Dasgoharan stated that they are “against all forms of domination and repression” and want to express Baluch women’s “own independent voice.” They refuse to separate patriarchy from its social, economic and historical context or limit it to a cultural phenomenon. They see the new uprising in Iran as an opportunity to raise all these demands, including the rights of folks in the LGBTQ community.
It is toward these aims that other Iranian feminists have also been issuing calls for deepening the content of the current uprising. Protesters are continuing to express slogans which oppose both a monarchical and a clerical system of government. Many young women have challenged the tendency to move the uprising in a narrow Iranian nationalist direction, expressed in slogans such as “Man, Country, Rebuilding” (which in Persian rhymes with “Woman, Life, Freedom”).
Farzaneh Raji, an Iranian socialist feminist writer, translator and former political prisoner, has recently written that “we cannot use patriarchal slogans to fight patriarchy.” She has specifically called for slogans that express the “ideals, demands and goals of the movement.”
A statement by a group of Iranian feminists calling for mass protests on the 40-day anniversary of Amini’s death also stated that they oppose any type of dictatorship — whether by the clergy or by the monarchy — and fight simultaneously and “without prioritization for the emancipation of women from patriarchy, for the emancipation of workers, teachers, nurses from class exploitation, for the emancipation of students from educational dictatorship, for the emancipation of oppressed nationalities from this centralized system and for women’s self-determination, for equality, justice, for women, life, freedom.”

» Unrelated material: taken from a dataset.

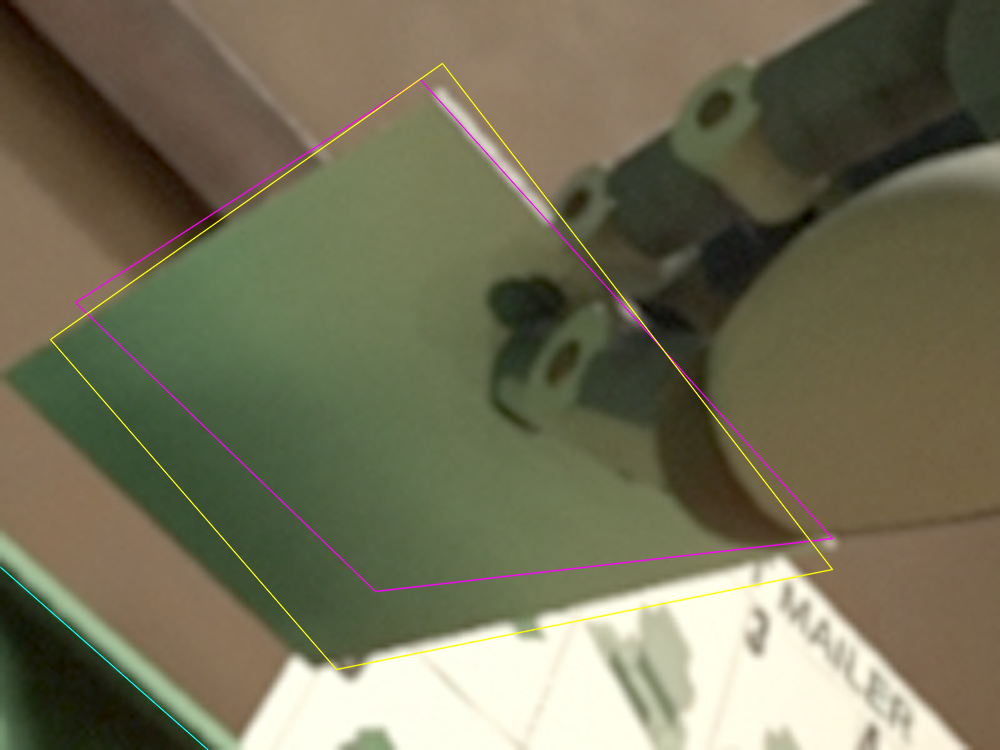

Free the Imprisoned Feminists
As protests continue in the streets, some of the most vocal, articulate, experienced and active feminists inside Iran are currently either languishing in prison or out on furlough and in effect prevented from engaging in any activities. These include Narges Mohammadi, a campaigner against the death penalty and solitary confinement; Nasrin Sotoudeh, a human rights attorney; and other writers and activists such as Atena Daemi, Golrokh Iraee, Zeynab Jalalian and Sepideh Qolian, among others. These feminists have also written about the terrible conditions faced by imprisoned women in general. Inside prisons, they have created new bonds of solidarity with marginalized women from oppressed ethnic, national and religious minorities, and have exposed the intertwining of incarceration, state violence, gender violence, economic inequality and patriarchy.
Although the cases of a few of Iran’s feminists such as Nasrin Sotoudeh and Narges Mohammadi have gained some global attention, the demand for the immediate release of Iran’s political prisoners has not become a global campaign. International feminists must urgently publicize the names and biographies of Iran’s imprisoned feminists and speak out against the system of mass incarceration that exists in Iran.
It is impossible to have a feminist revolution in Iran so long as these women are imprisoned and suffer from all the ailments that prison life has imposed on them. We need their knowledge and experience, as well as the networks which they have developed around the country in order to deepen the content of the current uprising.
The active presence of these feminists in the struggle, and the raising of explicit feminist issues such as opposition to honor killings and rape, support for abortion/reproductive rights, the right to divorce and custody of children, the rights of the LGBT community, labor rights, and the rights of oppressed national and religious minorities can help guarantee that the movement to overthrow the Islamic Republic will continue to proceed in a progressive direction and not be diverted by patriarchal nationalism.